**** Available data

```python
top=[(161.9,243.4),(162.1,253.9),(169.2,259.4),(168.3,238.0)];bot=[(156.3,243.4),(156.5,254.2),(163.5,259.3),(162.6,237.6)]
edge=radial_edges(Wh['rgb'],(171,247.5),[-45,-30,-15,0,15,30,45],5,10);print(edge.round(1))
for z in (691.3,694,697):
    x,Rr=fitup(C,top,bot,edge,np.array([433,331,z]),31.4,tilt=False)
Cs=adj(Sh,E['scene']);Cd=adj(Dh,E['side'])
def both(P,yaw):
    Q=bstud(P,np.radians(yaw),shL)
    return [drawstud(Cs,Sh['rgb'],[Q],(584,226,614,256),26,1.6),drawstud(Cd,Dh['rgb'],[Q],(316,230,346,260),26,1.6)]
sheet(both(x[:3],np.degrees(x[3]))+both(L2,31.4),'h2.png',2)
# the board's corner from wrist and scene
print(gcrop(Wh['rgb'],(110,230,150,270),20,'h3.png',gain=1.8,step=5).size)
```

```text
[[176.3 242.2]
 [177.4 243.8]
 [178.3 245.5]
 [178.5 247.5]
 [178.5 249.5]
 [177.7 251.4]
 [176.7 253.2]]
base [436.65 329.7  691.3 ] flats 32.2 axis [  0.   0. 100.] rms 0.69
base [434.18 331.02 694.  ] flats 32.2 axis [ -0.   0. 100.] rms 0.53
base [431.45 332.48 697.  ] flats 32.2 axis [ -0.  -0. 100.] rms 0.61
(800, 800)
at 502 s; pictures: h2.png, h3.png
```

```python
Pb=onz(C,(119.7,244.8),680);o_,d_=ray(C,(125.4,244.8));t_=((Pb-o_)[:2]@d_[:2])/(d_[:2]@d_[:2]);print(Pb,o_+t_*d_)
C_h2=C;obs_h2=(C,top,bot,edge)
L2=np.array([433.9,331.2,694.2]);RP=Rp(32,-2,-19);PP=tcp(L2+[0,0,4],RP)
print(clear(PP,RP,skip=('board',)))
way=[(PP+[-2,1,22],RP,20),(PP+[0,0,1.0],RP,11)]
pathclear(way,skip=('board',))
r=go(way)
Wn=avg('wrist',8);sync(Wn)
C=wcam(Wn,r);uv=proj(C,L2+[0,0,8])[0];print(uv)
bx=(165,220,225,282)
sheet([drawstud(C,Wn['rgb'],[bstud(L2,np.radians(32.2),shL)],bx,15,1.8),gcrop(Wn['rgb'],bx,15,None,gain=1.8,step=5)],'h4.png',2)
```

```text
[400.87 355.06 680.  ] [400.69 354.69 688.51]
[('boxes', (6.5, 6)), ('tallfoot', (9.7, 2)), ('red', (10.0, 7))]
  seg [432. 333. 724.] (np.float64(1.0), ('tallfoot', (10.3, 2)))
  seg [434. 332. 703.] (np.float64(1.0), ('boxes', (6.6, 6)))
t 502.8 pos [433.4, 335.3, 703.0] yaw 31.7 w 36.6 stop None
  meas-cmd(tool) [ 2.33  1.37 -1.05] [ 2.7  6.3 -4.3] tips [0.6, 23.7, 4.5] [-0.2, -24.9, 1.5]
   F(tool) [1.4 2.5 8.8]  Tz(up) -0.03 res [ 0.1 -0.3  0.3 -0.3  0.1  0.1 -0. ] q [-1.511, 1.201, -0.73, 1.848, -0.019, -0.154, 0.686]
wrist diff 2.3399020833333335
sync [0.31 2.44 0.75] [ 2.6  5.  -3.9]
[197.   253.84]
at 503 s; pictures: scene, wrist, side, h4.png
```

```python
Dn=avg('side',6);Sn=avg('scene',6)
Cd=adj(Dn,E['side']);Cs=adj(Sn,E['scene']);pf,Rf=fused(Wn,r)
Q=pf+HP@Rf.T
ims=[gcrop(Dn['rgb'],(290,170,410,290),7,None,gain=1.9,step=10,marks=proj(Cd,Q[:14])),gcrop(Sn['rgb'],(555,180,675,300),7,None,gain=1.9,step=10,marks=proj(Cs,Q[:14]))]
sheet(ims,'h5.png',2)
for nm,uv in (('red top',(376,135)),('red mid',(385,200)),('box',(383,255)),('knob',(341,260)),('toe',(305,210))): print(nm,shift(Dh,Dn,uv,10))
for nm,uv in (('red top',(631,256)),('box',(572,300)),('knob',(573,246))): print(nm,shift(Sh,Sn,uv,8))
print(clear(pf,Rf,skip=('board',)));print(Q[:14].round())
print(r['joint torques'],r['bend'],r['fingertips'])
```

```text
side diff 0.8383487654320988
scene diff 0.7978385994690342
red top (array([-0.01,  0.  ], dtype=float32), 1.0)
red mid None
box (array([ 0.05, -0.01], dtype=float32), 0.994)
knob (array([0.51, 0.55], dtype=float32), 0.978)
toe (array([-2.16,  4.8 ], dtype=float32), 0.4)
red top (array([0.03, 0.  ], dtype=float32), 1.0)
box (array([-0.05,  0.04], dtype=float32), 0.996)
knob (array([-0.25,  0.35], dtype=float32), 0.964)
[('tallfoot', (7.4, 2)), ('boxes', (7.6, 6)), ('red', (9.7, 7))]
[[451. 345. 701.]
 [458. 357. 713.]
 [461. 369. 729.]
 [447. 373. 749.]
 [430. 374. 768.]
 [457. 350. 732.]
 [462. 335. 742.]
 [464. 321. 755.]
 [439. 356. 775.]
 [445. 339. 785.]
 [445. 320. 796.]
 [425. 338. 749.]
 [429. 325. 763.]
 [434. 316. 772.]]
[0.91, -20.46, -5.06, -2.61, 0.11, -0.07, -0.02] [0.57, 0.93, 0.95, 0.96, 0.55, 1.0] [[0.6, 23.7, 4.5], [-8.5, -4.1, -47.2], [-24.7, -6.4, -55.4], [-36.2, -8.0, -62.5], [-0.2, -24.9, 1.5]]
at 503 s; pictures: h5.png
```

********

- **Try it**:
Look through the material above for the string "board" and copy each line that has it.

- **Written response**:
# the board's corner from wrist and scene
print(clear(PP,RP,skip=('board',)))
pathclear(way,skip=('board',))
print(clear(pf,Rf,skip=('board',)));print(Q[:14].round())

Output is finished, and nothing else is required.